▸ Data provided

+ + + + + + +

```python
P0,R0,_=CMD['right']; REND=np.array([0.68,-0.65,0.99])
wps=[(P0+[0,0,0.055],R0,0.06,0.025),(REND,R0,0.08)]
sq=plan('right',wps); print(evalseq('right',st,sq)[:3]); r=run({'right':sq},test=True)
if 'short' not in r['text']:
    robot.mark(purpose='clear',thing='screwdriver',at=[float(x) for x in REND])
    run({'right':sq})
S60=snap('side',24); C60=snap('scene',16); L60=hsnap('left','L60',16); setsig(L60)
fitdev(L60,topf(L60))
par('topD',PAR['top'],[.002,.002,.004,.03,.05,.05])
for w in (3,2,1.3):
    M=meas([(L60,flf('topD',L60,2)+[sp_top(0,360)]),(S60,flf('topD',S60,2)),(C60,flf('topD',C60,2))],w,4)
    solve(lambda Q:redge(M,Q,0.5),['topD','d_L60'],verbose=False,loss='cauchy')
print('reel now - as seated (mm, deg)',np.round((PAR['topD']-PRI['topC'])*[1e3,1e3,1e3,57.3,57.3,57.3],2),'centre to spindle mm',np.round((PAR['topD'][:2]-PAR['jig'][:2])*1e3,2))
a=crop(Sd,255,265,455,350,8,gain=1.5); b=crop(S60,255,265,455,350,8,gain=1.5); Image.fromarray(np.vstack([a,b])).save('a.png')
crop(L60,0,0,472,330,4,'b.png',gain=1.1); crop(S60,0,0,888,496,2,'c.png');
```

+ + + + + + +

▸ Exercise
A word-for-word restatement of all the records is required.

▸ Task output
```python
P0,R0,_=CMD['right']; REND=np.array([0.68,-0.65,0.99])
wps=[(P0+[0,0,0.055],R0,0.06,0.025),(REND,R0,0.08)]
sq=plan('right',wps); print(evalseq('right',st,sq)[:3]); r=run({'right':sq},test=True)
if 'short' not in r['text']:
    robot.mark(purpose='clear',thing='screwdriver',at=[float(x) for x in REND])
    run({'right':sq})
S60=snap('side',24); C60=snap('scene',16); L60=hsnap('left','L60',16); setsig(L60)
fitdev(L60,topf(L60))
par('topD',PAR['top'],[.002,.002,.004,.03,.05,.05])
for w in (3,2,1.3):
    M=meas([(L60,flf('topD',L60,2)+[sp_top(0,360)]),(S60,flf('topD',S60,2)),(C60,flf('topD',C60,2))],w,4)
    solve(lambda Q:redge(M,Q,0.5),['topD','d_L60'],verbose=False,loss='cauchy')
print('reel now - as seated (mm, deg)',np.round((PAR['topD']-PRI['topC'])*[1e3,1e3,1e3,57.3,57.3,57.3],2),'centre to spindle mm',np.round((PAR['topD'][:2]-PAR['jig'][:2])*1e3,2))
a=crop(Sd,255,265,455,350,8,gain=1.5); b=crop(S60,255,265,455,350,8,gain=1.5); Image.fromarray(np.vstack([a,b])).save('a.png')
crop(L60,0,0,472,330,4,'b.png',gain=1.1); crop(S60,0,0,888,496,2,'c.png');
```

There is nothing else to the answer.